Motor Skills Development for your Child with Blindness or Low Vision
Balance and Trunk Control
Balance is a child’s ability to hold his body parts upright. Balance is part of running, jumping, standing on one leg, bicycling, and ball throwing. As with all motor development, balance develops from head to toe; your child won’t be able to sit until they have head and trunk balance or to stand before they also have hip and leg balance.
- Carry your child, if young enough to tuck into a chest, back carrier, or sling, as you do some of your daily chores. This provides balance and movement in space, even if you’re the one doing it.
- Give your child lots of time lying on their tummy. Your child may act as if they do not like this position. And they probably won’t—until they have learned to balance, turn their head, and lift it up off the floor. One key to achieving that is to make the position interesting. Try getting down on the floor with your child. Talk to them and encourage them to hold their head up. Use sound—a rattle toy or a small bell—to get your child’s attention. As your child lifts their head toward it, move the sound higher and higher.
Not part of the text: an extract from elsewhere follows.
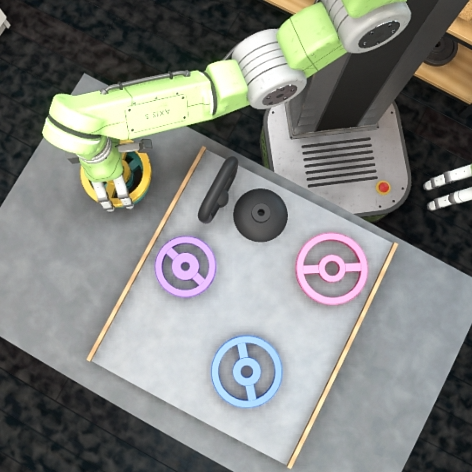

- Provide chances to sit or stand alone.
- Offer some support and then letting go for a few seconds. See if your child can catch themself before losing their balance.
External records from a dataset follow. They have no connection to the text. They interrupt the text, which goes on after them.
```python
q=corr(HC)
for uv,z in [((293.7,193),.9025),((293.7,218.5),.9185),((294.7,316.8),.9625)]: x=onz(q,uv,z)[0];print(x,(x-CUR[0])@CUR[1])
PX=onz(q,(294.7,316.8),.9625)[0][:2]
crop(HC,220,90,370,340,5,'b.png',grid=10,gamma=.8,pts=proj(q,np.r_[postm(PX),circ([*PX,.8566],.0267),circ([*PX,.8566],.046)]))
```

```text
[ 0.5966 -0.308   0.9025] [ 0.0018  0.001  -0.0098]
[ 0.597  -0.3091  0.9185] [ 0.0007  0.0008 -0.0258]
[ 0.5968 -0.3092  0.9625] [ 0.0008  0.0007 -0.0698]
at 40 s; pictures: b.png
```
- Encourage opportunities to balance in different positions such as while on tummy and reaching for objects that are placed directly in front and to the side; balance while sitting and twisting the torso to reach to either side and even behind; and balance while standing and bending to pick something up. Such transitional movements are important for coordinated motor movements in the future.
To help your child practice walking, you can:
- Give your child a chance to walk frequently. It builds up self-confidence.
- Be sure your child has an opportunity to walk on many different surfaces—rugs, bare floors, grass, sidewalks, gravel, tile, etc.
- See that your child has a chance to walk on both even and uneven surfaces—steps, hills, sloping driveways, etc.
- Make games out of balance activities. Trampolines are good for balance but so are old inner tubes. Seesaws help balance too.
Once your child begins walking, making your home safe for your toddler becomes a number one priority. Look around your home for “toddler traps” and then find ways to make each area of the house safe for your child.
- Place a gate at the top of a flight of stairs going down.
- Tape down the edges of small rugs so the floor doesn’t suddenly slip out from under a running or walking child.
- Try to remember to keep room and closet doors closed or put a heavy object against a door to prop it all the way open.
- Sharp edges on tables can be a problem when your child is the same height as the table. Adding foam strips or padded tape along the edges can help to prevent injuries.
- Remind all your children, including your child, to put their toys away and not leave them on the floor where they can be tripped over.
- Keep glass items such as lamps in a protected place, say, in a corner with a chair on either side.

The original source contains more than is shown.